Study on the boundary stress distribution of elliptical cavity under uniform pressure load

Abstract

By introducing the complex variable function and conformal transformation, the elliptical cavity expansion problem is transformed into the cylindrical cavity expansion problem. Combined with the least square fitting method and Von-Mises yield criterion, the elastic-plastic boundary of the elliptical section cavity under uniform load is determined. The cavity boundary displacement is solved by the mass conservation equation of the plastic zone, and the theoretical calculation model of the static elliptical cavity expansion is established.

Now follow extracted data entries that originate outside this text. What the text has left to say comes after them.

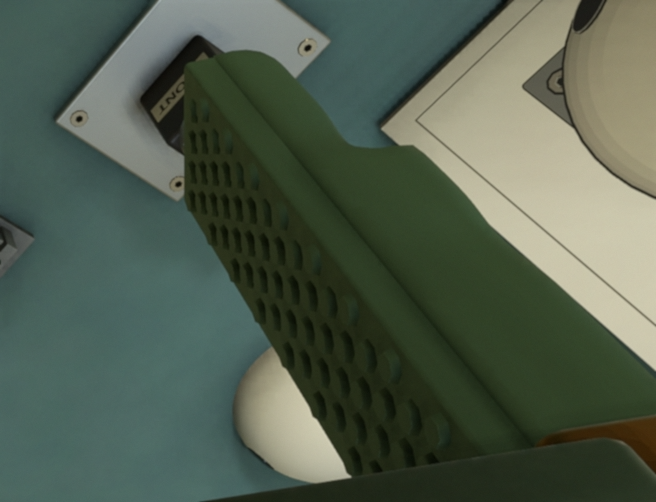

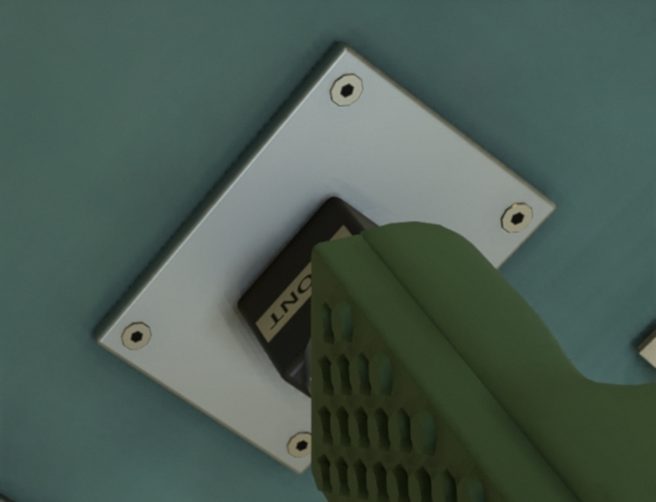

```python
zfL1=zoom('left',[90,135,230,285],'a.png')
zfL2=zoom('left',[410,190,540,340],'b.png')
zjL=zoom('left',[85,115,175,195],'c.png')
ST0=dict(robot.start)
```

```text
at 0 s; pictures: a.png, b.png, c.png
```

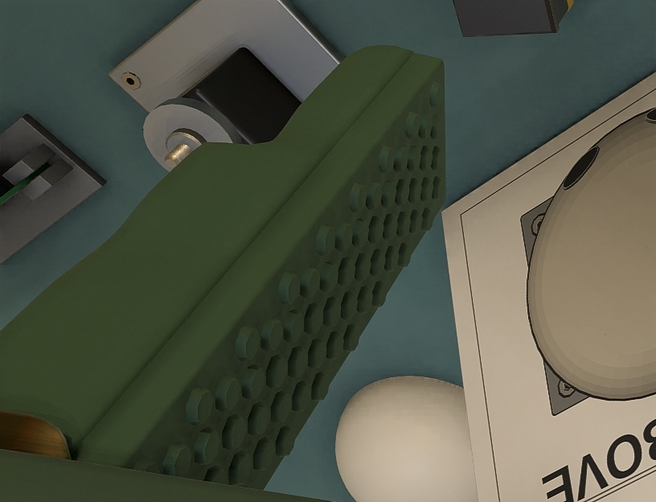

The results indicated that when the material reaches stability under the load of elliptical cavity boundary, the axis stress value increases gradually from the minor axis to the major axis of the elliptical cavity, showing a similar sinusoidal distribution. Due to this mechanical characteristic, it is more difficult to expand in the major axis direction than in the minor axis direction. With the increase of initial load, the range of stress on the boundary of elliptical cavity decreases, and the average stress on the boundary of cavity tends to a constant value. The majorminor axis ratio of elliptical cavity has significant influence on the stress field distribution of materials, while the initial cavity area has little influence. With the increase of the major-minor axis ratio, the stress rising rate gradually increases, and the stress value gap between major-minor axis gradually increases.